アンスの夢の跡3


イースター祝日が明けた週、SHOKOLAは出張旅行に出かけた。トーゴ国境沿いボルタ州ホホエの観光ツーリスト・オフィスで働く同期隊員(日舞のKOMA!)の配属先に要請されて、写真を撮りにいってきた。数々の滝でマイナスイオンに癒され、美しい洞窟でアドベンチャーを堪能し、山登りと絶景に心を洗われ、猿の自然保護区や伝統的なケンテ織の村を取材した。
アクラでの騒動とスンヤニでの事件でどこにいても気が休まらなかったこの一カ月、神様に人生の休暇をもらった気がした。アメリカ人ボランティアのホームパーティにも参加して、一日留学も体験した!(アメリカ英語、全っ然わっかんない!)後半は同期のてっぺーも加わり、三人で日本食作ったり日本のお笑いムービーに爆笑したりして、同じ部屋で合宿のように雑魚寝した。
同じ頃、アンスはテマにいた。バスは貨物の移動で前後のバンパー部分を損傷し、修理に出したという。…あれ?出せたの?税関は?そしてバスの中の物資を取り戻し、子供達に渡すため一足先にスンヤニに運ぶという。

「チラで子供達に寄贈品を渡すセレモニーをやるよ。ビアトリクス達にスクールバッグだけでもちゃんと渡せたよって証明する写真やビデオが必要だからね。」

「そっか…私たぶん出れない、今ホホエだから。でもアクラ経由で帰るから、修理に出したっていうテマのバス見に行こうかな。」

説明を聞いてもなんだかよく分からないテマのだだっ広い工業地帯、タクシーの運ちゃんとあれやこれやと探して諦めかけたそのとき、運ちゃんが「あれじゃね?」といって指差した先のトラック修理現場の中に真白い大型バスを発見した。
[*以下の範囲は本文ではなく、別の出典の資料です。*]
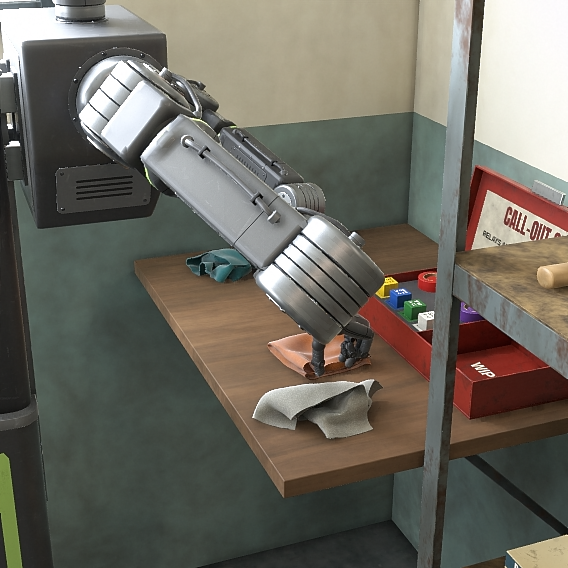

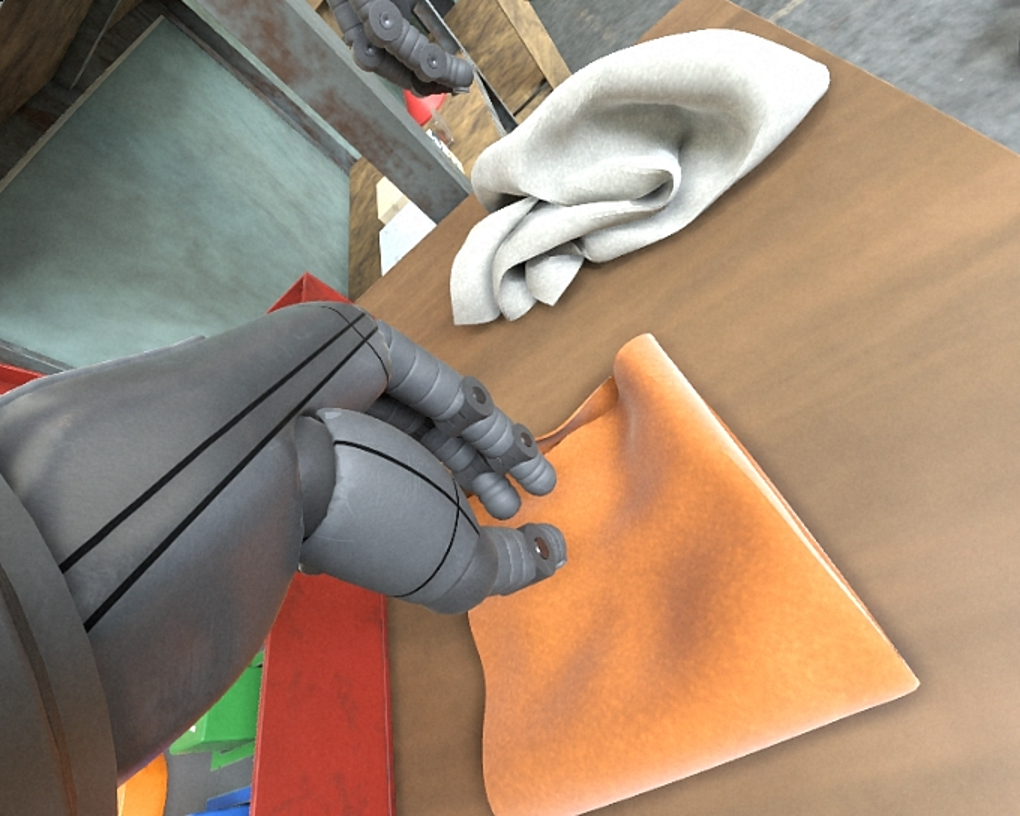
あったーーー!!!写真でみた白いバスだー!本物だー!おっと、現場の兄ちゃんたちがたむろしてる…怪しまれないように、ちゃんと挨拶して許可もらわなくっちゃ…笑顔で近づいてチュイ語で落とし、荷物番をしてもらった。

わー、本当にガーナに来てたんだー、あ、中はほんとうに座席がない変わったバスだ~、結構砂埃が凄いな~…ラインラントから来たバスか…バックライトもフロントも粉々やんけ。

ひとしきり撮影して、はたと考えた。このバス船の外に出てきたってことは、やっぱ税関通過したってこと?どうやって?それとも修理だけ先にやるとか、そんなことできるの??
スンヤニに帰ったらナオミが教えてくれた。「アンスが全部払ったってさ」

えー!!!あの大金、ひとりで?それだけじゃない、バスに詰め込まれた色んな物資をスンヤニくんだりまで運ぶのにもお金がいろいろかかったそうだ。アンス、全部一人で解決しちゃったんだ…
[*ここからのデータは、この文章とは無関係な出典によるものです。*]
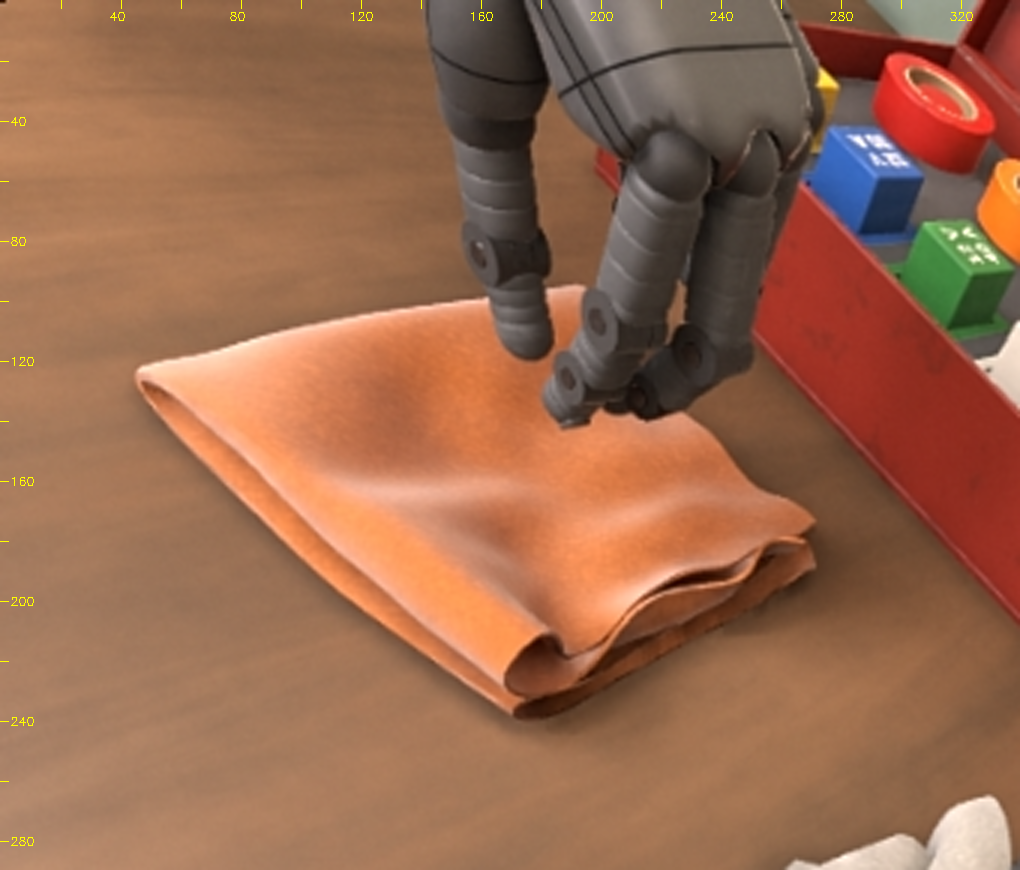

「大変だったよー!チラのセレモニー!たぶんその場で急に決まったんだよね、ほら、いつも葬式やってるあの広場あるじゃん?どこからともなくイスがいっぱい出てきてチーフも出席して、子供達がいーっぱい来てさ。スクールバッグもプラスチック製のガーナじゃ見たこともないような立派なものだったよ、薬とかサングラスとかとにかくいろんな物がいっぱいあって。みんな最後は取り合いでさー、収集つかなくなって、結局全部贈呈できずに撤収しちゃって、凄かったよ~もう」

お疲れ様、ナオミ!同居人がいっぱいいて頼もしく思ったその瞬間。ナオミが続けた。

「…でもね。なんかいろいろ考えさせられちゃった。アンスは事前に登録した孤児の子だっていうんだけどさ、明らかにその場でみすぼらしい格好した子供をわざわざ選んで。前に並ばせてスクールバッグ贈呈して、ビデオに収めてさ。なーんか先進国からみたアフリカ支援のイメージを作ってたって感じだったな~。」

偶然居合わせてセレモニーに参加したお兄ちゃんがまたサラッと放った。

「援助って難しいね」

"アフリカのかわいそうな子供に寄付しましょう"聞こえのよさげな文句、憐れみを誘ういい画。でもさー、そのこ、みすぼらしい格好してるかもしんないけど、案外幸せに暮らしてるかもよ?服がなかろうが、ノートがなかろうが、裸足でネットのないゴールでサッカーしてようが、みんな笑って幸せに、そしていろんなものを分け合いながら、日本人よりよっぽど素直に明るく生きてるかもしれない。無駄に立派なスクールバッグなんぞなくとも、可愛くて頑丈な米袋`Uncle Sam`に教科書を入れて通学してるのだ。
みんなに別れを告げずに帰るつもりだったアンスにさよならを言いに行った。

「アンス、お世話になったクミさんをどうしてセレモニーによばなかったの?あなたの考え方や行動はもうガーナ人のものではない、ドイツ・ボガだよ。チラに住むガーナ人の習慣や価値観も、ちょっとは大切にしたほうがいいよ。それから、スクールバスは家電やワインと違ってGhana Cargoの宅配便じゃ届けられないんだから、次からはGTZを調べてみるとか、もっと慎重になって。あなたは自分の信念と理想があって、それをドイツのみんなが応援してくれて、今回のプロジェクトが実現した。あなたは素晴らしいことをしようとしてる、誰もができることじゃない。でももっと現実的になって、戦略的に物事を進めなきゃ。」

四十を越えているであろうおじさんに向かって、思わず説教をたれてしまった。でもビアトリクスが繋げてくれた奇跡を、友人として忠告せずにはいられなかった。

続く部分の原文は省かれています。